Indubitablement, beaucoup de parlementaires, d’observateurs et de citoyens se demandent quelle mouche a piqué la ministre Marghem la semaine dernière. Pourquoi s’enferrer dans ses mensonges et négliger de manière quasiment ostentatoire les procédures imposées ainsi que la législation pour prolonger les réacteurs nucléaires de Doel 1 et 2 ?

Permettez-moi d’avancer une explication raisonnable : il semble que la ministre Marghem soit tout simplement enfermée dans une "chambre d’écho nucléaire". Une quoi ? C'est un concept anglais : "echo chamber". Une situation dans laquelle l’information et les idées sont amplifiées en se répétant et en se propageant dans un système fermé alors que les autres points de vue, contradictoires, sont censurés ou exclus.

Oui, la ministre Marghem s’est constituée sa propre "chambre d’écho". Après la décision du gouvernement Michel d’allonger de 10 ans la durée de vie des réacteurs nucléaires de Doel 1 et 2, la ministre en charge a tout mis en œuvre pour y arriver. Elle concentre dans son cabinet un certain nombre d’anciens travailleurs du secteur nucléaire qui s’échangent ensuite des informations utiles à leurs yeux. Soigneusement sélectionnées. Certaines informations provenant de l’extérieur, à l’instar d’un avis du Conseil d’Etat, sont, elles, ignorées. Marghem préfère plutôt suivre l’avis juridique qui provient de sa "chambre d’écho", où la mainmise d’Electrabel est indéniable.



Notre Ministre de l’Energie va même encore plus loin, n’hésitant pas à faire de la rétention d’informations devant le parlement et à manipuler ce qui pourrait s’échapper de sa "chambre d’écho". Manifestement, la fin justifie les moyens.

Le danger ? Prenons l’exemple japonais pour l’illustrer : là-bas, une commission d’enquête officielle du gouvernement désigne la proximité et la collusion entre le propriétaire de la centrale nucléaire TEPCO, les autorités et le superviseur comme la principale cause de la catastrophe nucléaire de Fukushima en 2011. Le régulateur, composé fréquemment d’anciens travailleurs des centrales nucléaires, a souvent laissé, par exemple, les contrôles en matière de sécurité entre les mains de TEPCO lui-même. Le secteur nucléaire a ainsi continué (et continue) à se convaincre, et tout le monde aux alentours, que les centrales nucléaires sont sûres. Les risques, eux, ont été minimisés. Jusqu’à Fukushima, une catastrophe nucléaire de l’ampeur de Tchernobyl.

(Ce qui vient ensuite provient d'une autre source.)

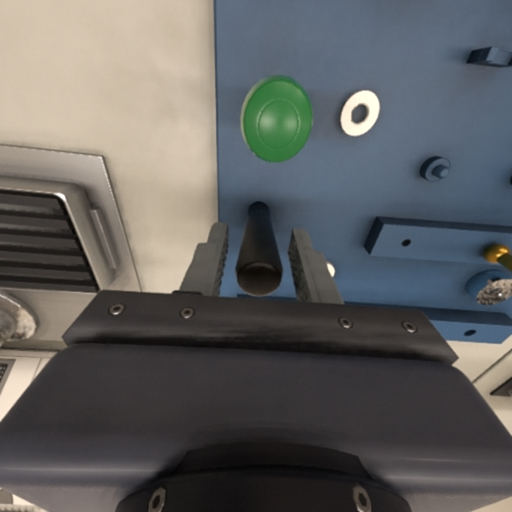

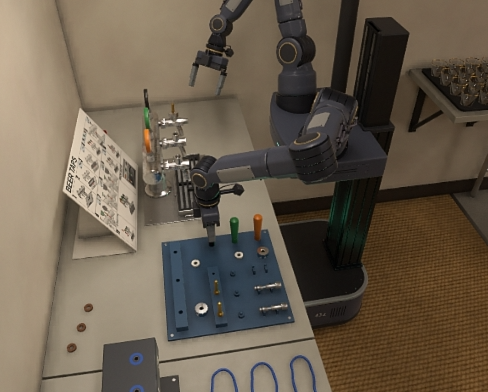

Marghem et les membres de sa "chambre d’écho" n’ont visiblement pas appris les leçons de Fukushima. Ils continuent à se répéter inexorablement que les vieux réacteurs de Doel 1 et 2 sont sûrs et qu’un rapport environnemental et une consultation publique sont inutiles, ignorant ainsi leurs obligations légales et les traités internationaux en la matière.
 
Se fiche-t-elle vraiment du fait que la Belgique puisse faire faillite en cas de catastrophe nucléaire ? Est-elle vraiment prête à mettre en jeu une ville comme Anvers pour arriver à ses fins politiques ?

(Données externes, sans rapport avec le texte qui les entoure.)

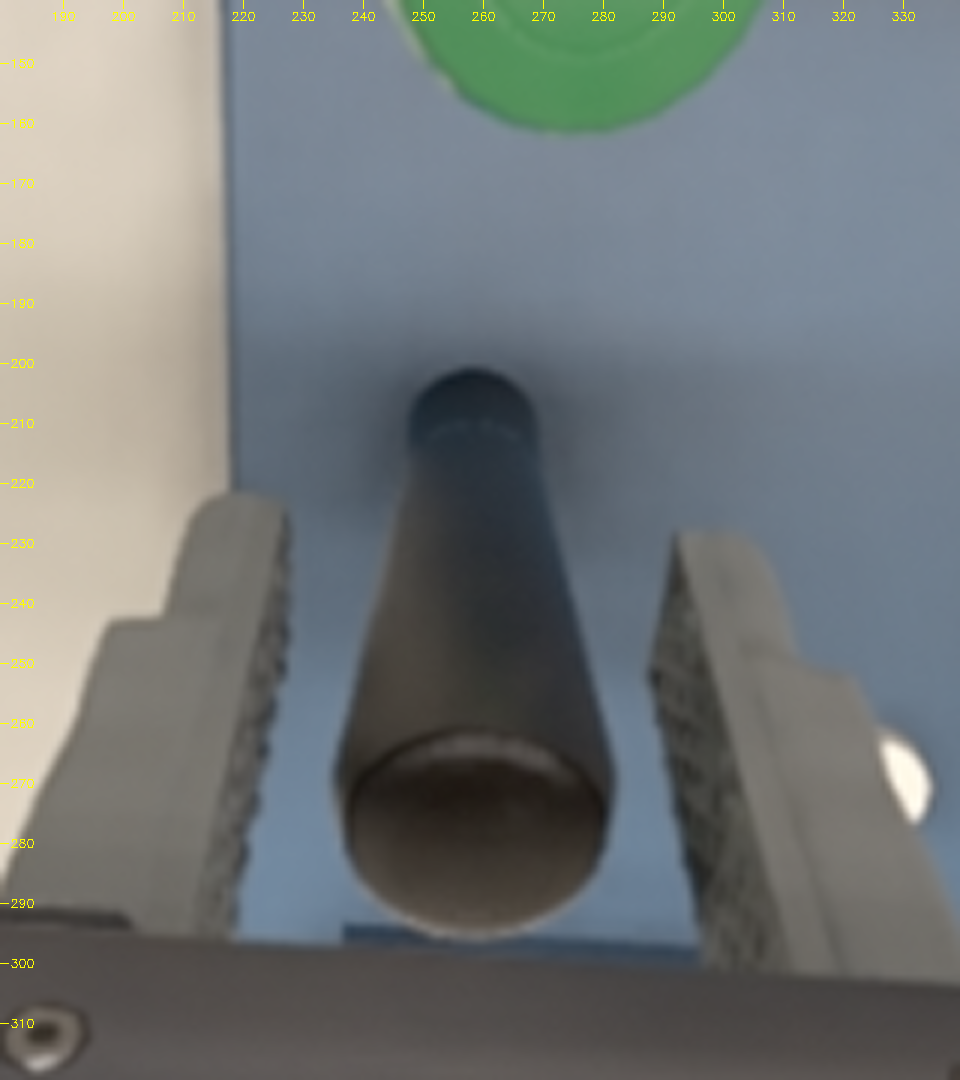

Le Premier ministre Charles Michel a son rôle à jouer : à lui de forcer le coffre de cette "chambre d’écho" le plus vite possible. Le monde est déjà en train de se convertir aux énergies renouvelables. La Belgique a, elle aussi, tout intérêt à assurer son approvisionnement énergétique de manière propre et sûre. Notre économie ne s’en portera que mieux.